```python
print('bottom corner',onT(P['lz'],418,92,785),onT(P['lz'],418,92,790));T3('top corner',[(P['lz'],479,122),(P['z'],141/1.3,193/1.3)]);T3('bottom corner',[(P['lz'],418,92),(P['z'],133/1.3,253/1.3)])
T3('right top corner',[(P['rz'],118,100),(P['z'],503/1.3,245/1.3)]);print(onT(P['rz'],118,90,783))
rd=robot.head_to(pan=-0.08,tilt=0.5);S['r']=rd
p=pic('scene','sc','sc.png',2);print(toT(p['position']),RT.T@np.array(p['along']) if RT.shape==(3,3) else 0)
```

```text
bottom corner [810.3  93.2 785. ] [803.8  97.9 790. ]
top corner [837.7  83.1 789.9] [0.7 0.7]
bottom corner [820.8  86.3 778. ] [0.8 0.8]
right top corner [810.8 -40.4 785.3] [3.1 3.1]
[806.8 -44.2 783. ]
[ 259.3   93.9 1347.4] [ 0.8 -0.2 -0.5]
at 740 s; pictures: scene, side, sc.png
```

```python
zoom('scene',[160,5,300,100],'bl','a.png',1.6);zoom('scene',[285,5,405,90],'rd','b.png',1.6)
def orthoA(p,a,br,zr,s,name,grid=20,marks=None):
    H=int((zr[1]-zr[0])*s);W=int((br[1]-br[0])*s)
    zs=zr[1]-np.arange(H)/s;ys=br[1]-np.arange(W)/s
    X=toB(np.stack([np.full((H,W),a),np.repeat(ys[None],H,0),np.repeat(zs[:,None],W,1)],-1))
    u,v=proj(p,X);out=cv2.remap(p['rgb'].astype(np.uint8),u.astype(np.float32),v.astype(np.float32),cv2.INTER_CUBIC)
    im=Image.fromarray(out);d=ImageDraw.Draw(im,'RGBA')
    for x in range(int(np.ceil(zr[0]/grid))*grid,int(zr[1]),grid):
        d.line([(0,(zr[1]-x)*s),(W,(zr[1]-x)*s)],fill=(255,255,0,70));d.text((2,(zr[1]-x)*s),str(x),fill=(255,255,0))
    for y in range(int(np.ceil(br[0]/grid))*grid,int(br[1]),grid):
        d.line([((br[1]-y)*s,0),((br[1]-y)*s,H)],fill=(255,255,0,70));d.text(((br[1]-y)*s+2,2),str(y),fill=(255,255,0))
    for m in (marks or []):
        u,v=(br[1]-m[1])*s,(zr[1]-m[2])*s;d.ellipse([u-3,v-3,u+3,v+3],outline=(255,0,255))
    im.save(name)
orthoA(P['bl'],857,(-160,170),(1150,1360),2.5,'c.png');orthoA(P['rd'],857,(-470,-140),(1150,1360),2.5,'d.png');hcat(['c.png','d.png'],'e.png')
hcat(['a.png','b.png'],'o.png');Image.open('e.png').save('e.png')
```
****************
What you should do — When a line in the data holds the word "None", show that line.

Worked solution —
def orthoA(p,a,br,zr,s,name,grid=20,marks=None):
    X=toB(np.stack([np.full((H,W),a),np.repeat(ys[None],H,0),np.repeat(zs[:,None],W,1)],-1))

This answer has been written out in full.